Examples include tweaking a field label per feedback, refining a routing rule for escalations, or showing contract data pre-filling from requisitions. This responsiveness shifts perceptions: from “configuring a tool” to partners proving orchestration’s non-linear power—like back-and-forth approvals or multi-system handoffs handled automatically—winning over the “80% on the fence.”

From Fragmented Landscape to Future-Ready Design

Organizations arrive with heavily fragmented setups: 2-3 ERPs from M&A, regional variations, siloed teams, and bolt-on tools. Diagnosis ties to long-term strategy. “Are they planning to migrate their old businesses over into [a] new ERP? This is probably the right structure,” Grant says. Multi-ERP ongoing? Orchestration acts as the additive umbrella, mapping common data models so a requisition in one system triggers fulfillment in another—without future redesigns.

In a pharmaceutical project, this future-proofed rules for clinical trial suppliers across regions and ERPs, surfacing invisible compliance gaps (e.g., geo-specific validations) that siloed tools hid—saving costly rework down the line.

The Real “Wow” Moment—and the Role of Change

Go-live matters, but it’s “a bit anticlimactic” compared to design demos.
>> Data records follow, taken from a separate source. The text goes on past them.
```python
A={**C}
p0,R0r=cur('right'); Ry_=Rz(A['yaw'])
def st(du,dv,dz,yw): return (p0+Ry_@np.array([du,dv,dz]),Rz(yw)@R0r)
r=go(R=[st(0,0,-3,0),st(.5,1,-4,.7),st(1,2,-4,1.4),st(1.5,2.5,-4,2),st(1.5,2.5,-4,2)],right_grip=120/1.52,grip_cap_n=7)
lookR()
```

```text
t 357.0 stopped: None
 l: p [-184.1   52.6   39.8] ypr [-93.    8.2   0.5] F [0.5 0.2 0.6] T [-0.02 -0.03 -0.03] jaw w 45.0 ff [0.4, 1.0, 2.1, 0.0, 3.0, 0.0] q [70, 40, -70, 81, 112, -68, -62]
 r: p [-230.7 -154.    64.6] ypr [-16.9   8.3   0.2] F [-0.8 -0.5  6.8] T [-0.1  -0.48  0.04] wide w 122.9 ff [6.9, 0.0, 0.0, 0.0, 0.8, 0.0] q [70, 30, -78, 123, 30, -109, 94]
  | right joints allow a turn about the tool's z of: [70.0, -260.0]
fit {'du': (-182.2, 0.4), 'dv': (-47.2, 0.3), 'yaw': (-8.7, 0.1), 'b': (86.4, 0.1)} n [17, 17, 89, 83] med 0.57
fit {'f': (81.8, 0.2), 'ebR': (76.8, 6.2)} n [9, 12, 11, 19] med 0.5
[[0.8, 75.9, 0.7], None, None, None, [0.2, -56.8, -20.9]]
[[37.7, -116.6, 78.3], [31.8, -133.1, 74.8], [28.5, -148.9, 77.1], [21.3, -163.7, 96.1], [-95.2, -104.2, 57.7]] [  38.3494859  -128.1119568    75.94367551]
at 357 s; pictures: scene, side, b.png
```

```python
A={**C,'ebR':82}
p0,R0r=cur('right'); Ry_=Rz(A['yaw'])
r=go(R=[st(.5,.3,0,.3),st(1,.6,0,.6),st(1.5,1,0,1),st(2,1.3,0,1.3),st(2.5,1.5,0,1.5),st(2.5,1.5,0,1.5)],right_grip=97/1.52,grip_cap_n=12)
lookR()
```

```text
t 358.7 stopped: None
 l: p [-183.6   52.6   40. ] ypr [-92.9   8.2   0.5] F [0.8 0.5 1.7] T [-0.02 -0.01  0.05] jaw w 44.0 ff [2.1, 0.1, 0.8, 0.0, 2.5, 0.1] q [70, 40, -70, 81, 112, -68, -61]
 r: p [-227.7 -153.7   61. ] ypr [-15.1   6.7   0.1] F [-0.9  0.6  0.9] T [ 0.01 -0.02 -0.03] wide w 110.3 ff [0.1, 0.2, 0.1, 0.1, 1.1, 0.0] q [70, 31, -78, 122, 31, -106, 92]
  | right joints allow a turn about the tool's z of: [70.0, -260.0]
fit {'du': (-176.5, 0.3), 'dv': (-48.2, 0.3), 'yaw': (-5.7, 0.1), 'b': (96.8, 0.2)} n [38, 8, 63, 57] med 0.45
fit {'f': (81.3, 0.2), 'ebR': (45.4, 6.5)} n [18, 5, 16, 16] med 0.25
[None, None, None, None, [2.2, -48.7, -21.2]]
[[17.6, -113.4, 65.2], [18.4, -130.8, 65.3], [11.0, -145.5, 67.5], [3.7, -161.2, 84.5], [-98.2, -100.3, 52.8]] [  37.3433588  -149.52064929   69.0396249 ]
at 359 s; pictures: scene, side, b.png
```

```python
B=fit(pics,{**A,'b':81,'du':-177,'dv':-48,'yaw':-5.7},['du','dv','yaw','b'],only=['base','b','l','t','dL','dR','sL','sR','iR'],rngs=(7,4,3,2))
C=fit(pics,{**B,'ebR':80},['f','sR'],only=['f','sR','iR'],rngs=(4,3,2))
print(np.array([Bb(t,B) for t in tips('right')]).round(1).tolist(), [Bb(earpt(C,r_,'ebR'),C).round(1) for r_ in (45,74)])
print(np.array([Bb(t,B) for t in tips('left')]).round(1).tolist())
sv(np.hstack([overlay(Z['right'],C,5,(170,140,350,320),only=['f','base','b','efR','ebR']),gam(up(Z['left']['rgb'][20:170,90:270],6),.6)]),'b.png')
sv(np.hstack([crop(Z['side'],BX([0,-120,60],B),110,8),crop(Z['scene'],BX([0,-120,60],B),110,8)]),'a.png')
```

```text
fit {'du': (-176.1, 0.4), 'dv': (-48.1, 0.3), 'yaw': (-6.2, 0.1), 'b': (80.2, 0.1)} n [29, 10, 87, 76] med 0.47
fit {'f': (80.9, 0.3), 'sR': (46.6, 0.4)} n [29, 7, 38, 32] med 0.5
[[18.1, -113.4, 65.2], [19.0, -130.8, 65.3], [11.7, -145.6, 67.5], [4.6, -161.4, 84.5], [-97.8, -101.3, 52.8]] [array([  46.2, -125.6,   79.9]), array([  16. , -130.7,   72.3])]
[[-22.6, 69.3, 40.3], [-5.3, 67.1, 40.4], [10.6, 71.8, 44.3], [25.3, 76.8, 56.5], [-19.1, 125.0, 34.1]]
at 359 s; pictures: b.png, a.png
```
The peak? Taking a tolerated pain—“the process is how they are”—and solving it. “Many tools are built with a linear approach... we’re going back, forward, left, right, whatever way you want,” Mackenzie says. Demo a high-value requisition triggering parallel sourcing and legal review? “Whoa—that’s the wow moment.”

Change management is crucial: orchestration is procurement-first, solving challenges legacy finance tools ignored. Advocates encode rules (“start here for contracts; upload and get guided”), driving global adoption.

Implementation as a Catalyst for Orchestrated Change

Implementation reveals that orchestration isn’t just another procurement tool—it’s the connective layer that turns fragmented activity into a unified experience. By snapping together foundational building blocks like requisitions, contracts, and integrations, ORO enables data to flow additively across intake, sourcing, onboarding, and fulfillment—eliminating redundancies no legacy system could touch. Clients move from siloed workarounds and linear processes to flexible, guided journeys where requests navigate complex landscapes (multi-ERPs, regional rules, vendor handoffs) through one intelligent framework.

For Mackenzie, the true payoff is that “wow” demo moment when stakeholders see problems they accepted as normal get solved in real time, proving orchestration’s power to reimagine procurement beyond what finance-first tools ever delivered. Strong change management seals it: with procurement buy-in and internal advocates, go-live becomes the launchpad for a smarter operating model where every request follows encoded rules, compliance, and supplier strategies—without manual stitching.